Computer programmer, businessman, and presidential candidate John McAfee announced the release of an Ethereum-based token named after the phrase. He had previously expressed doubts about Epstein's death. 700 million tokens of the cryptocurrency were released to 8,000 users following its airdrop. After McAfee died, many, particularly followers of QAnon, started using "McAfee didn't kill himself" in reference to the phrase, the similarities of the reporting, and the fact that McAfee was an outspoken supporter of the phrase.

Holiday-themed merchandise, such as Christmas sweaters, which prominently feature the phrase, also became available for sale through several online retailers. In an interview with Slate, independent merchandisers indicated that the Christmas/Epstein product lines were selling comparatively well and cited the mashup's dark humor for its internet popularity. According to Variety, the Christmas-themed paraphernalia was reportedly outselling Game of Thrones merchandise.

=== Vandalism ===
The phrase has been connected to several incidents of vandalism, including its appearance "on road signs and overpasses around the country". One specific incident saw the meme painted on a seven-foot-high boulder and visible to travelers on Washington State Route 9 in Snohomish, causing some controversy in the local community. The site of a popular art piece at the Art Basel in Miami, Comedian, (Note: The exhibit previously featured a banana duct-taped to a white wall and had been sold for $120,000, but the banana was consumed by a performance artist the day before.) a banana that had been duct-taped to a wall, was vandalized when Roderick Webber of Massachusetts wrote "Epstien [sic] didn't kill himself" in red lipstick on the wall Comedian had previously occupied. Webber was arrested for criminal mischief and reportedly spent a night in jail.

== Reactions ==
NPR's Scott Simon compared the meme's bait-and-switch aspect to rickrolling. He also worried that doing a news story about it could spread misinformation. Federal prosecutors have tried to discourage the spread of the theory, but the Associated Press reported that "[t]he phrase 'Jeffrey Epstein didn't kill himself' has taken on a life of its own—sometimes more as a pop culture catchphrase than an actual belief."

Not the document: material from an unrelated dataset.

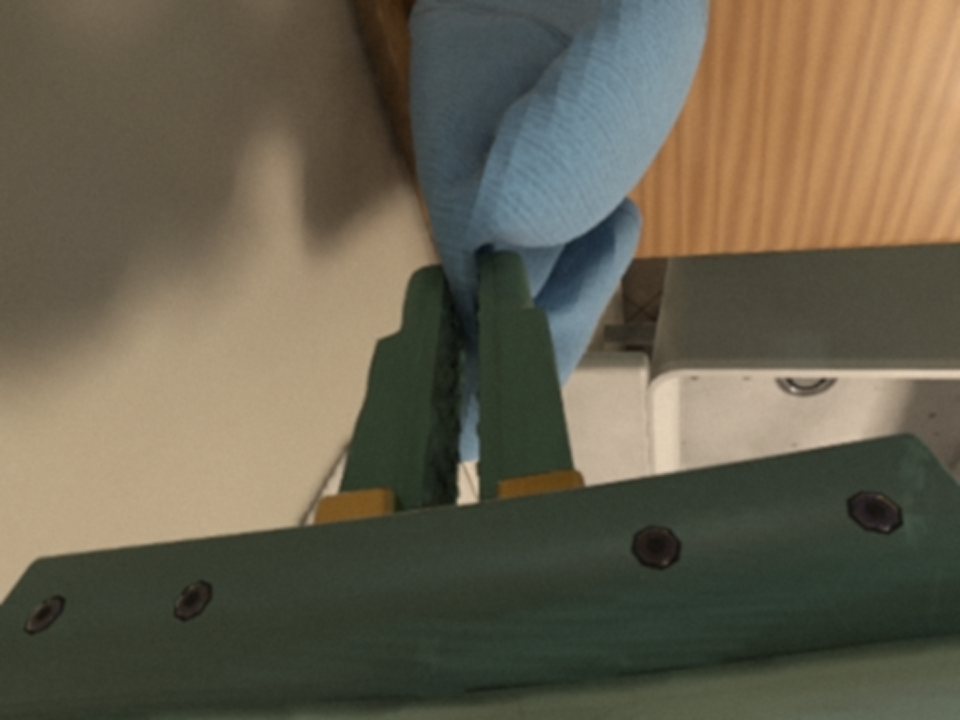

Writer James Poulos cited the advancement of social media and growing populist sentiments for the phrase. Commentators have also suggested that growing distrust of government and the elite played a large factor in its popularity as well. Jeet Heer of The Nation expressed worry that this could lead to the phrase becoming a useful tool for recruitment for the far right; but Adam Bulger, in a featured article for BTRtoday, dismissed Heer's concerns and encouraged the Democratic Party to embrace the phrase.

In an article for Mel magazine published shortly before the Fox News interview, Miles Klee wrote that there were numerous reasons for the phrase's rise online, including a "simmering resentment" and a lack of justice for Epstein's victims. He added that a major attraction of sharing the phrase was that it served to keep the Epstein story in the news cycle. Conversely, author Anna Merlan has argued that the phrase tends to trivialize the concerns of Epstein's victims. But she mentioned that Jane Doe 15, (Note: Jane Doe 15 did not publicly reveal her name, and only said that she was 15 years old at the time of the recounted events from 16 years earlier.) who on November 19, 2019, publicly alleged that Epstein had raped her, (Note: Doe also called on Prince Andrew and any others with relevant information about Epstein to testify what they knew about his criminal conduct while under oath.) wore a bracelet featuring the phrase "Epstein didn't kill himself" at a public press conference.